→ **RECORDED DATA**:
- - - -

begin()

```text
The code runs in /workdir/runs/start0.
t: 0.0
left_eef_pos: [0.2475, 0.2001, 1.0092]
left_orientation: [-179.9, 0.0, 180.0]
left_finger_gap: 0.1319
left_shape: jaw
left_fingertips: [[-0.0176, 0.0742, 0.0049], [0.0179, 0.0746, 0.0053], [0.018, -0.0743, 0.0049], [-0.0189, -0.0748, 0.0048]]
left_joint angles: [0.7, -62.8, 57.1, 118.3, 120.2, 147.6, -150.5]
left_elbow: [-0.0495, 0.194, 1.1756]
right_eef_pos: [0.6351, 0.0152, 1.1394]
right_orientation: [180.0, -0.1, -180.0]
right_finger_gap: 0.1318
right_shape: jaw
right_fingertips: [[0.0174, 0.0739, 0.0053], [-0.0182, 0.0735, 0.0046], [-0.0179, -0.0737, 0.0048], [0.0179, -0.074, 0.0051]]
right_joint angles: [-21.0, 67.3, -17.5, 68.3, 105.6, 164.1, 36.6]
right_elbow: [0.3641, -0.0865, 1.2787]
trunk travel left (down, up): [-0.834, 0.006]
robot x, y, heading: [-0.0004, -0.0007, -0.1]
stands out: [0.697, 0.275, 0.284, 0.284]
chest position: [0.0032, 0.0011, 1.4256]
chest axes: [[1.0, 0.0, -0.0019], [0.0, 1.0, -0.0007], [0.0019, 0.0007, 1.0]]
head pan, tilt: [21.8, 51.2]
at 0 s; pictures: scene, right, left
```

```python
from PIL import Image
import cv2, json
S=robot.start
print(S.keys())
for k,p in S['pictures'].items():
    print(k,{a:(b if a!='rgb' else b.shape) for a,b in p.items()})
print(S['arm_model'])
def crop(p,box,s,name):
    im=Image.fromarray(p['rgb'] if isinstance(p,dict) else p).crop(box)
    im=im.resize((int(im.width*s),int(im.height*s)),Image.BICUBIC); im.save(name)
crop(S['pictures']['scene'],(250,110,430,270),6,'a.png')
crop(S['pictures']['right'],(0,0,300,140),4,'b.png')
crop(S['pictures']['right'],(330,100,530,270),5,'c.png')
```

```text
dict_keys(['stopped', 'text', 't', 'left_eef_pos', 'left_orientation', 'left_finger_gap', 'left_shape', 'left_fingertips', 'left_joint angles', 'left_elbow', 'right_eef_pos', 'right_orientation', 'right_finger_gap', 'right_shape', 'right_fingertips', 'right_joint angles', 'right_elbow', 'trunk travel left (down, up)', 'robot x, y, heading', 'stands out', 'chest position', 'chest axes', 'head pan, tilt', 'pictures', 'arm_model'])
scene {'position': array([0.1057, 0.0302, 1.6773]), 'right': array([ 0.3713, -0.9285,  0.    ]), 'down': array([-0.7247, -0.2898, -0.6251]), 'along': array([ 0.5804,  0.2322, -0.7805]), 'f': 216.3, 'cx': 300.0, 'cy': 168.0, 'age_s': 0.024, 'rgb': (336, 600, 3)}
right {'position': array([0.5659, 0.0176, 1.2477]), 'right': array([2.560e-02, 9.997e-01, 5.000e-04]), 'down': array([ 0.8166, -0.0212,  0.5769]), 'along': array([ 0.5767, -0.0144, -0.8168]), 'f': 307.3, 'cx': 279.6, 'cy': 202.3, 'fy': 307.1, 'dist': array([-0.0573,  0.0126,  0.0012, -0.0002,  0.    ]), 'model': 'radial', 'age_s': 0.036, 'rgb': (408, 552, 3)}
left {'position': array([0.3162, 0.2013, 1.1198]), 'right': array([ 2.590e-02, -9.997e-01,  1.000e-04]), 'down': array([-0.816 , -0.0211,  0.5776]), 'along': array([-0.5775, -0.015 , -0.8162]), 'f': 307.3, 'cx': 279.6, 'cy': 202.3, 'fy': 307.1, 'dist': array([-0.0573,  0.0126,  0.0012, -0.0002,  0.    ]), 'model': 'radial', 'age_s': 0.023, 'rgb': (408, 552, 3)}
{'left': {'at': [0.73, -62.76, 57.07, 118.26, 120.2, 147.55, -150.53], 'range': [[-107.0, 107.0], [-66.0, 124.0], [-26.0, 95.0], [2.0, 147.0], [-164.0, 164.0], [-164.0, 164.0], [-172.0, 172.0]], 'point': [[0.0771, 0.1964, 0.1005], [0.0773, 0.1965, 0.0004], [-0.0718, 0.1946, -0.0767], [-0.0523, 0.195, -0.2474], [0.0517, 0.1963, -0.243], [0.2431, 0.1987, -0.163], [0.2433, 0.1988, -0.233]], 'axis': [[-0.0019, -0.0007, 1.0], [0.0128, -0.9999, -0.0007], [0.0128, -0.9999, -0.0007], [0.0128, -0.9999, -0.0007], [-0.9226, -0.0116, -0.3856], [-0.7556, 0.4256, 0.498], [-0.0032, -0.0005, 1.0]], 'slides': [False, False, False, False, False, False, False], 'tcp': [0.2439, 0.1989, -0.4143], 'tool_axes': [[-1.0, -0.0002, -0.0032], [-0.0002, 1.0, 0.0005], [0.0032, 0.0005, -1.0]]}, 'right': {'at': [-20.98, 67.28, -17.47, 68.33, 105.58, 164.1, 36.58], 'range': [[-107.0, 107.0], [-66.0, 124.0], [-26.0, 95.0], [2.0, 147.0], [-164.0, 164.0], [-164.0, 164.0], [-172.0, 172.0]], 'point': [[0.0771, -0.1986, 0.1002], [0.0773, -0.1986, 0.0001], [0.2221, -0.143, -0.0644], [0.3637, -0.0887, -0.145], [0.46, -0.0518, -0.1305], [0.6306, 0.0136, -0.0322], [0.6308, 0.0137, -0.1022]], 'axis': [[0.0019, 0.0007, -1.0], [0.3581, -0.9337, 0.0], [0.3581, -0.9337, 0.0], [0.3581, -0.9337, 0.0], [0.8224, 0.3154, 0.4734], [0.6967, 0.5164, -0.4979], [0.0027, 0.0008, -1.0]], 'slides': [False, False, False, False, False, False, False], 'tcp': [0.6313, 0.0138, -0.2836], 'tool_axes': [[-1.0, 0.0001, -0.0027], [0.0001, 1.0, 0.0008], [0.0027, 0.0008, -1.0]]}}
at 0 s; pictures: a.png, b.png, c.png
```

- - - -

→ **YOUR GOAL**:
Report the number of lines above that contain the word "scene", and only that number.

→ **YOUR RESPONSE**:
3